Faidherbia albida fait exception, la chute des feuilles intervenant au début de la saison des pluies; de ce fait, la litière est déjà passablement décomposée et les éléments nutritifs incorporés au sol. Giffard (1964) a démontré que la litière de feuilles d'un peuplement moyen de 50 Faidherbia albida par hectare réintroduisait chaque année dans le sol l'équivalent de 75 kg d'azote, de 12 kg de phosphore, de 13 kg de potassium, de 20 kg de soufre, de 25 kg de magnésium et de 120 kg de calcium par hectare. Planter du mil chandelle (Pennisetum glaucum) sous la cime des Faidherbia albida permet d'obtenir des rendements de 2,5 à 3 fois supérieurs à la moyenne, sans apport complémentaire d'engrais.

Signalons encore la contribution indirecte du bétail qui brouts la litière, la décomposition des déjections animales suivant un cycle analogue à celui de la litière. On n'a pas encore mesuré, semble-t-il, l'importance de cet apport.

2.3.3 Haies, ombrage et abris

On trouvera au tableau 2.3.3 la liste des espèces d'acacias servant à la confection de haies vives, de taillis, d'ombrage et d'abris. Nul doute que d'autres espèces puissent tout aussi bien servir au même usage. La fonction d'ombragé des acacias est manifeste, à en juger par l'entassement du bétail sous leurs cimes aux heures les plus chaudes de la journée.
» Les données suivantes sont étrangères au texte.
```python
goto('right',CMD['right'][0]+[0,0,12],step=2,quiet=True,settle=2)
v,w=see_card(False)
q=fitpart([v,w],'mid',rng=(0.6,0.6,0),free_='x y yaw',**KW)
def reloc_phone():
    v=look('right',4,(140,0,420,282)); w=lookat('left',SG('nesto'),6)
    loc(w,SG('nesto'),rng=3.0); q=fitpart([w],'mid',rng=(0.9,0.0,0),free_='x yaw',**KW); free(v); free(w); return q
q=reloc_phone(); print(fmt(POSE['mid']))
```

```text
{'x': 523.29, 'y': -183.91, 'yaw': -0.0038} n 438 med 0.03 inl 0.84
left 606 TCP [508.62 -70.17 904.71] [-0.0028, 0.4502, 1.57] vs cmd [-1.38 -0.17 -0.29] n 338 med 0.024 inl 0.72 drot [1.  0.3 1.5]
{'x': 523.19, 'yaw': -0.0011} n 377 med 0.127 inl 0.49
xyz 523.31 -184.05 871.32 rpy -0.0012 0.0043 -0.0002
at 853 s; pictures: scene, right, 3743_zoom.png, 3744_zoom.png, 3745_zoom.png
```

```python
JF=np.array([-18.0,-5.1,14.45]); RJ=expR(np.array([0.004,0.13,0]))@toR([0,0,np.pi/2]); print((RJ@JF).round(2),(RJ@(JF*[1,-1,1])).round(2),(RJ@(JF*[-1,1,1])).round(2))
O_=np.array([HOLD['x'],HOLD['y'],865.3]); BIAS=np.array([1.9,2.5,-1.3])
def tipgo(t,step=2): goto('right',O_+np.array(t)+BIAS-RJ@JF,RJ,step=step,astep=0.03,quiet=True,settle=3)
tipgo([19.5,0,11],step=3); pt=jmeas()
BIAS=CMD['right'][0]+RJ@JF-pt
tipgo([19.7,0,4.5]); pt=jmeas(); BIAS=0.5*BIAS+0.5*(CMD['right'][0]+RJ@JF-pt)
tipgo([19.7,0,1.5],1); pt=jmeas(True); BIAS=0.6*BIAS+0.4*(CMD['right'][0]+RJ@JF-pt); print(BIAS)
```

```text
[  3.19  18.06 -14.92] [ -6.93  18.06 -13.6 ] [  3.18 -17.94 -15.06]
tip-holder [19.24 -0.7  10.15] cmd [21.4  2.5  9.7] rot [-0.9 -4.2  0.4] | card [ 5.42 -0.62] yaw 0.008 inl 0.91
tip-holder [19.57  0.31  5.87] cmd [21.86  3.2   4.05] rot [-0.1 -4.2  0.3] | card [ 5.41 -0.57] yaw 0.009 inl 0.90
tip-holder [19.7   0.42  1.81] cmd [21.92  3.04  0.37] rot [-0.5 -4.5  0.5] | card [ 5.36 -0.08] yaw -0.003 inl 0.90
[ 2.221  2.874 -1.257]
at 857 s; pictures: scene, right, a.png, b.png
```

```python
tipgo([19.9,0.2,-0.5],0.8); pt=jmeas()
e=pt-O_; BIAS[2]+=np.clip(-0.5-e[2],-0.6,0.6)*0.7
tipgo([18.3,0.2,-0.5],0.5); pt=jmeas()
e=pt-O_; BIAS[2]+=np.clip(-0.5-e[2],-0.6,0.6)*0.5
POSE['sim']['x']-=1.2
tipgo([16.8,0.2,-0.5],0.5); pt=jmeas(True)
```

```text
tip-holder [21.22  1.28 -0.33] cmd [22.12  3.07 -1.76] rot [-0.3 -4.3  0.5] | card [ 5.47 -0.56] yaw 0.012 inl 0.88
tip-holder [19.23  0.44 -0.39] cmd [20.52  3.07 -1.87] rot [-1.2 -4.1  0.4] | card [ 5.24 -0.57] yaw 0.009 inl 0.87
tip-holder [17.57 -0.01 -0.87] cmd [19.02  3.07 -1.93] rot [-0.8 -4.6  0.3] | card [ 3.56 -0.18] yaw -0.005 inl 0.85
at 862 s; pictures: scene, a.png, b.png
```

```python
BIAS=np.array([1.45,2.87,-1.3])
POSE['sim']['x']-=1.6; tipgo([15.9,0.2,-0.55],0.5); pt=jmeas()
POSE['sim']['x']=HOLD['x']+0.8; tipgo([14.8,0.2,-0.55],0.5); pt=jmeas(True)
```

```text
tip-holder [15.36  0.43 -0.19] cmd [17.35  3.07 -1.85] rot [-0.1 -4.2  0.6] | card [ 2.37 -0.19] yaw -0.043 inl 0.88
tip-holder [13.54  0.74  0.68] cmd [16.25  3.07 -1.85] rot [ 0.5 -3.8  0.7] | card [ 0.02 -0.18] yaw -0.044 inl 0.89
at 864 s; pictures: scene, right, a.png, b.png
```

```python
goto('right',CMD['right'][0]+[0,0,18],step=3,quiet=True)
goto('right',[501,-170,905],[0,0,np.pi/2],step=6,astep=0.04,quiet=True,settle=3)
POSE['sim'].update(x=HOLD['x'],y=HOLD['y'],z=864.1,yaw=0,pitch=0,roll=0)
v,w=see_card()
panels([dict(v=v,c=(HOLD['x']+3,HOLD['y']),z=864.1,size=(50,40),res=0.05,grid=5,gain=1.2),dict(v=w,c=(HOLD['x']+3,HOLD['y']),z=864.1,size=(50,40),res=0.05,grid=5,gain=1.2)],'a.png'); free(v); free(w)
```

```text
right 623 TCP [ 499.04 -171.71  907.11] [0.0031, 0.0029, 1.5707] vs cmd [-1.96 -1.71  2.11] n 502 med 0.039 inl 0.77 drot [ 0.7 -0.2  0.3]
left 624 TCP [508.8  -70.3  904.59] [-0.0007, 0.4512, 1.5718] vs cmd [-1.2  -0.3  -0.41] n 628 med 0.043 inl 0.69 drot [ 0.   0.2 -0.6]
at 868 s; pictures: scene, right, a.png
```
Gillet (1983) dénonce la pratique des pasteurs qui coupent de grosses branches des variétés épineuses, telles A. nilotica, A. tortilis subsp. raddiana et A. seyal pour construire des zéribas (enclos de broussailles assemblés pour y garder le bétail pendant la nuit); cette pratique est encore plus fréquemment employée par les paysans désireux de maintenir le bétail hors de leurs champs cultivés. Ces zéribas durent deux ans, avant d'être détruites par les termites ou, parfois même plus tôt, par les feux de brousse. On obtient ces taillis de broussailles en mutilant gravement les arbres ou, pratique courante chez les cultivateurs, en se servant d'arbres abattus lors de défrichements. Dans de nombreuses régions du Sahel, où l'on a défriché de vastes superficies pour compenser les faibles rendements dûs à la désertification et aux faibles précipitations, on ne trouve plus d'arbres pouvant fournir les haies de broussailles. Quant aux haies vives, le recours à A. mellifera et à A. tortilis serait une bonne solution, encore que l'irrégularité des précipitations, souvent aggravée par des problèmes de propriété et de protection des arbres après leur implantation, ne favorise pas les plantations.